Being a good steward of national parkland isn't easy. There's keeping the land out of the hands of greedy private interests, and then there's taking care of all that land you kept out of private hands.

In New York, former Gov. George Pataki's 1 million acres of new open space is a great achievement, but it's left new Gov. Eliot Spitzer with an expensive need to study, develop and maintain all that land.

At the federal level, a huge maintenance backlog is being addressed with more funding than past years, but the budget for buying new land – including 1.8 million acres of land inside park boundaries that remains in private hands – has dwindled. The 2008 budget sets aside $35 million, just 25% of the 1999 budget for land purchases, according to the Christian Science Monitor.

Certainly, private landowners can be excellent stewards of the land, even nationally treasured acres.
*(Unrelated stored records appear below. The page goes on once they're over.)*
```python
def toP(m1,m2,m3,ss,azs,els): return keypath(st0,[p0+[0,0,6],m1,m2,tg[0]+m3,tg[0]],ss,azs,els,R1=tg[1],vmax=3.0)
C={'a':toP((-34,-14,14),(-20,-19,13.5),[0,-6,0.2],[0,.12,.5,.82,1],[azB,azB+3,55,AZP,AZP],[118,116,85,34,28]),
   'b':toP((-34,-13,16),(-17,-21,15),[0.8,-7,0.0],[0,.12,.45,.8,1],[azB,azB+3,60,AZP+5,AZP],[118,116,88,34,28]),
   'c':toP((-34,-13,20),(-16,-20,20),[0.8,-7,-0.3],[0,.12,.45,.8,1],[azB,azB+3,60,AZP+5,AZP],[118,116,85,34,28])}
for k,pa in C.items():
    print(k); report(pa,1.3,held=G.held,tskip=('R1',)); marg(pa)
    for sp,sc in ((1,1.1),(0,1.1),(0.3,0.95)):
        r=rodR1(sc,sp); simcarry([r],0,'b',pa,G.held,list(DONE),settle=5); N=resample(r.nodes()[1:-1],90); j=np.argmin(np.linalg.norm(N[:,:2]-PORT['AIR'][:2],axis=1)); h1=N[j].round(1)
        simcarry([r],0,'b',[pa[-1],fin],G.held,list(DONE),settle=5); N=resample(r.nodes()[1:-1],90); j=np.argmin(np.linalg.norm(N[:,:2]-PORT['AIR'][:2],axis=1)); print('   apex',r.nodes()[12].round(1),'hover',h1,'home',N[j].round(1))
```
And, certainly, with the Bush tax cuts, two wars and an aging baby boom population increasingly demanding health care and Social Security payments, there isn't exactly a lot of money lying around Washington to spend willy-nilly. But the generational shift evidenced by all those aging Baby Boomers also means that large tracts of pristine lands are being passed down from one generation to the next, leaving huge expanses of unique wilderness vulnerable to new development.

All the presidential candidates talk big about environmental stewardship – often, even, invoking a responsibility directed from God, or at least the Boy Scouts of America. It isn't an issue talked much about, but the state of the national parks – and the national wildlife in general – gets very little detailed discussion.